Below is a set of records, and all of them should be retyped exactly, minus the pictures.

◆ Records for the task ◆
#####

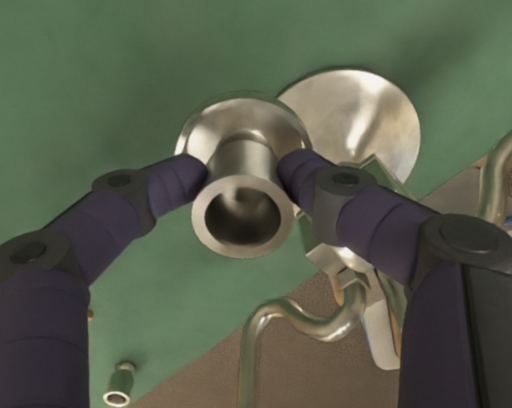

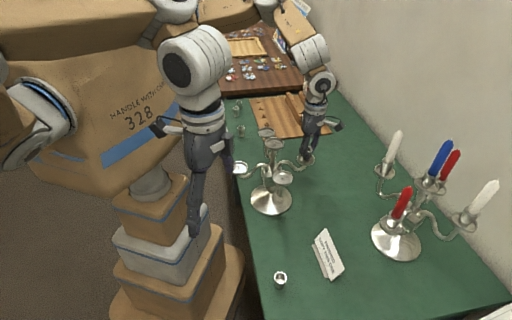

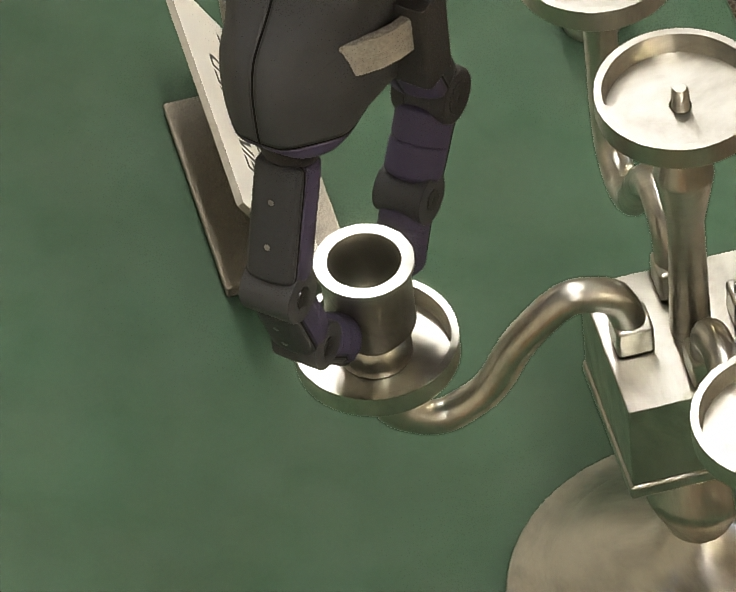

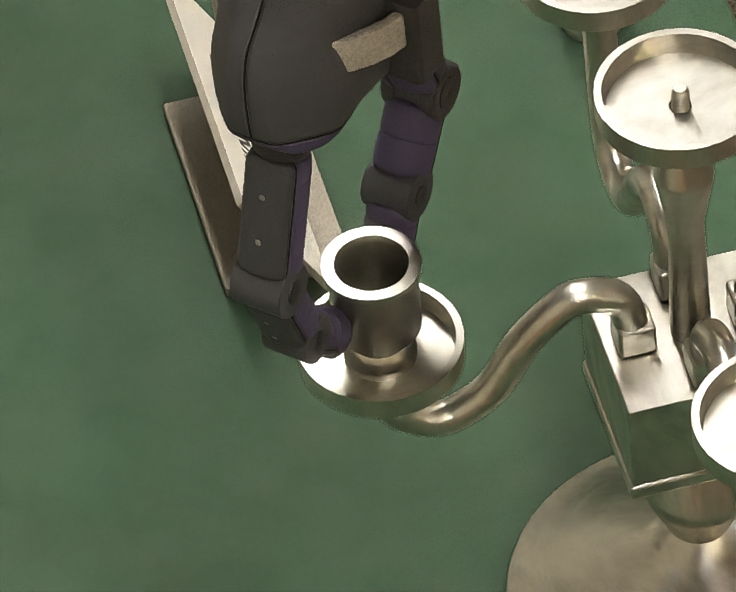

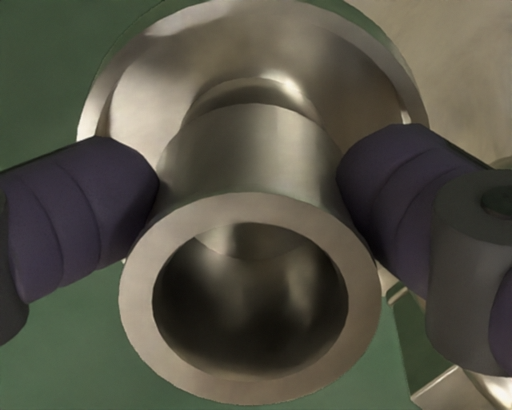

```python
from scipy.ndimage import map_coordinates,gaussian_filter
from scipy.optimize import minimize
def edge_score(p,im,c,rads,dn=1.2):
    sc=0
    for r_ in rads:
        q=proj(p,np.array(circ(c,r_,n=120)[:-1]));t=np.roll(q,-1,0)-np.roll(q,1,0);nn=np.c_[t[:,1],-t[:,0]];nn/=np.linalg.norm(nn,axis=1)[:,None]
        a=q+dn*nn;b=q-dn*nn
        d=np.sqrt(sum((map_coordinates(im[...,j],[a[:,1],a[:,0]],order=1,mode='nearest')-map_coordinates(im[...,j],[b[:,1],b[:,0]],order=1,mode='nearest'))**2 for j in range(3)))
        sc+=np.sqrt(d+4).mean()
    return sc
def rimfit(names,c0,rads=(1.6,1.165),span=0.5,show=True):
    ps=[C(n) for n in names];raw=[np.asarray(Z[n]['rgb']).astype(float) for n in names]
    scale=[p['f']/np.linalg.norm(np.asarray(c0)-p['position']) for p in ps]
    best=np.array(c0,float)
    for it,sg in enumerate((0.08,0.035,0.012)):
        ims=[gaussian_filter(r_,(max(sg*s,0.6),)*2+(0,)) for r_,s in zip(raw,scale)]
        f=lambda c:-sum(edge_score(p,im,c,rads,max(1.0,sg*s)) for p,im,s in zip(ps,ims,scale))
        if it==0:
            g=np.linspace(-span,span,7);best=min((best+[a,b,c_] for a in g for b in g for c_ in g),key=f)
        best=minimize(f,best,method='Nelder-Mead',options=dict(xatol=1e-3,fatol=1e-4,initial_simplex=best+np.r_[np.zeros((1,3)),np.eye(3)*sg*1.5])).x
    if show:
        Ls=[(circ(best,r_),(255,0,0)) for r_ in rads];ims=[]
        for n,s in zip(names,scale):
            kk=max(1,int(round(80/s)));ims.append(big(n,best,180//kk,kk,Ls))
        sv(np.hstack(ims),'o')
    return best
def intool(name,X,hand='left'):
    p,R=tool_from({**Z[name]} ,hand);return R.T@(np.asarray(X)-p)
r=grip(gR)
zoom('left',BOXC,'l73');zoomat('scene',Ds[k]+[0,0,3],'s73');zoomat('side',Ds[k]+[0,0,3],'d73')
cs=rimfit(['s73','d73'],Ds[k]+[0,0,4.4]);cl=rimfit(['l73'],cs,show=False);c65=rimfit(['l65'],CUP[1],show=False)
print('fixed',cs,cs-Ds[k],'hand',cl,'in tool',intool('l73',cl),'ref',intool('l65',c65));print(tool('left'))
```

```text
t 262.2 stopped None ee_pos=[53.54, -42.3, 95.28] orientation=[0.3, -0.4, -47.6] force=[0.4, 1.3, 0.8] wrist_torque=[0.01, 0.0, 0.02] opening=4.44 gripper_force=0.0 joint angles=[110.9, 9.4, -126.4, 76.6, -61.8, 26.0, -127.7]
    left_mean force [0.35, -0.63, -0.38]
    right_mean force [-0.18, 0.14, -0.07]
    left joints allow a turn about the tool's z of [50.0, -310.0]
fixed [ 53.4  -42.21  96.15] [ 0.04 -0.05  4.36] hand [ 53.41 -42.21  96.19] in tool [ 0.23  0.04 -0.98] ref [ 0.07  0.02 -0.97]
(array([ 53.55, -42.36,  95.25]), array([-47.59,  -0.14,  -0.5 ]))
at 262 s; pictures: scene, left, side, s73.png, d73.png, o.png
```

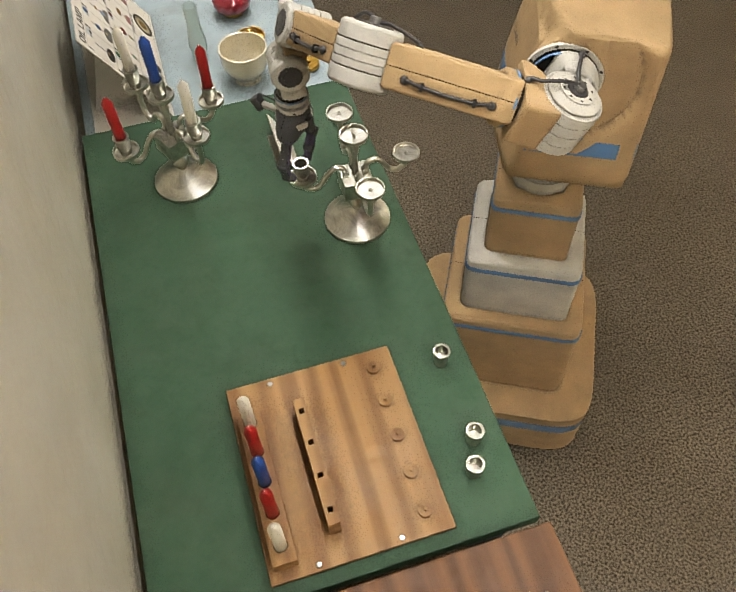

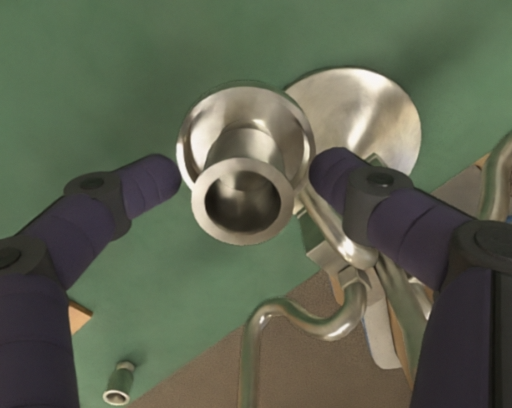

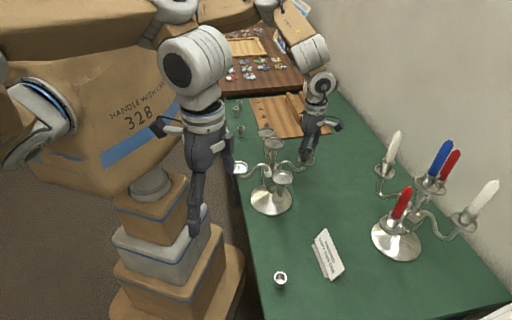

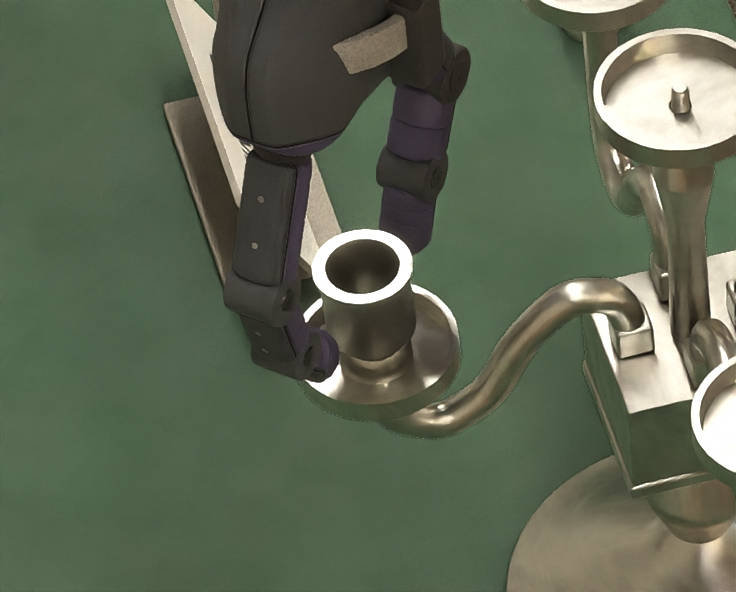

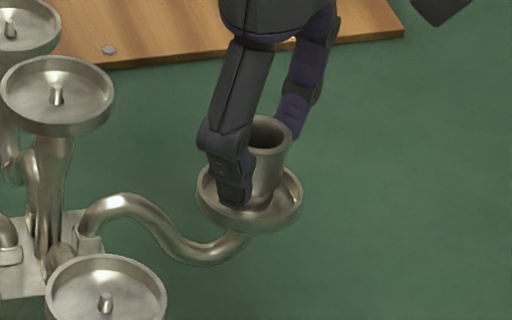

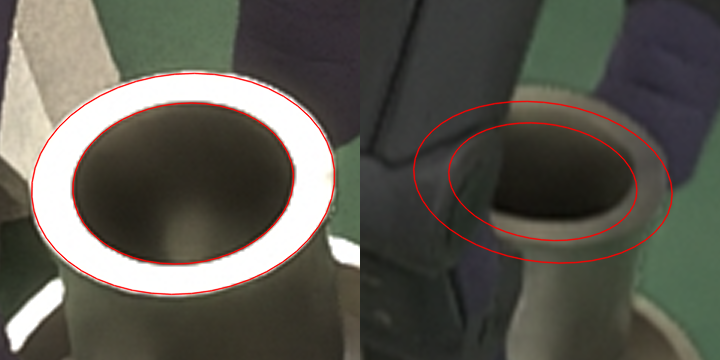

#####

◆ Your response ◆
```python
from scipy.ndimage import map_coordinates,gaussian_filter
from scipy.optimize import minimize
def edge_score(p,im,c,rads,dn=1.2):
    sc=0
    for r_ in rads:
        q=proj(p,np.array(circ(c,r_,n=120)[:-1]));t=np.roll(q,-1,0)-np.roll(q,1,0);nn=np.c_[t[:,1],-t[:,0]];nn/=np.linalg.norm(nn,axis=1)[:,None]
        a=q+dn*nn;b=q-dn*nn
        d=np.sqrt(sum((map_coordinates(im[...,j],[a[:,1],a[:,0]],order=1,mode='nearest')-map_coordinates(im[...,j],[b[:,1],b[:,0]],order=1,mode='nearest'))**2 for j in range(3)))
        sc+=np.sqrt(d+4).mean()
    return sc
def rimfit(names,c0,rads=(1.6,1.165),span=0.5,show=True):
    ps=[C(n) for n in names];raw=[np.asarray(Z[n]['rgb']).astype(float) for n in names]
    scale=[p['f']/np.linalg.norm(np.asarray(c0)-p['position']) for p in ps]
    best=np.array(c0,float)
    for it,sg in enumerate((0.08,0.035,0.012)):
        ims=[gaussian_filter(r_,(max(sg*s,0.6),)*2+(0,)) for r_,s in zip(raw,scale)]
        f=lambda c:-sum(edge_score(p,im,c,rads,max(1.0,sg*s)) for p,im,s in zip(ps,ims,scale))
        if it==0:
            g=np.linspace(-span,span,7);best=min((best+[a,b,c_] for a in g for b in g for c_ in g),key=f)
        best=minimize(f,best,method='Nelder-Mead',options=dict(xatol=1e-3,fatol=1e-4,initial_simplex=best+np.r_[np.zeros((1,3)),np.eye(3)*sg*1.5])).x
    if show:
        Ls=[(circ(best,r_),(255,0,0)) for r_ in rads];ims=[]
        for n,s in zip(names,scale):
            kk=max(1,int(round(80/s)));ims.append(big(n,best,180//kk,kk,Ls))
        sv(np.hstack(ims),'o')
    return best
def intool(name,X,hand='left'):
    p,R=tool_from({**Z[name]} ,hand);return R.T@(np.asarray(X)-p)
r=grip(gR)
zoom('left',BOXC,'l73');zoomat('scene',Ds[k]+[0,0,3],'s73');zoomat('side',Ds[k]+[0,0,3],'d73')
cs=rimfit(['s73','d73'],Ds[k]+[0,0,4.4]);cl=rimfit(['l73'],cs,show=False);c65=rimfit(['l65'],CUP[1],show=False)
print('fixed',cs,cs-Ds[k],'hand',cl,'in tool',intool('l73',cl),'ref',intool('l65',c65));print(tool('left'))
```

```text
t 262.2 stopped None ee_pos=[53.54, -42.3, 95.28] orientation=[0.3, -0.4, -47.6] force=[0.4, 1.3, 0.8] wrist_torque=[0.01, 0.0, 0.02] opening=4.44 gripper_force=0.0 joint angles=[110.9, 9.4, -126.4, 76.6, -61.8, 26.0, -127.7]
    left_mean force [0.35, -0.63, -0.38]
    right_mean force [-0.18, 0.14, -0.07]
    left joints allow a turn about the tool's z of [50.0, -310.0]
fixed [ 53.4  -42.21  96.15] [ 0.04 -0.05  4.36] hand [ 53.41 -42.21  96.19] in tool [ 0.23  0.04 -0.98] ref [ 0.07  0.02 -0.97]
(array([ 53.55, -42.36,  95.25]), array([-47.59,  -0.14,  -0.5 ]))
at 262 s; pictures: scene, left, side, s73.png, d73.png, o.png
```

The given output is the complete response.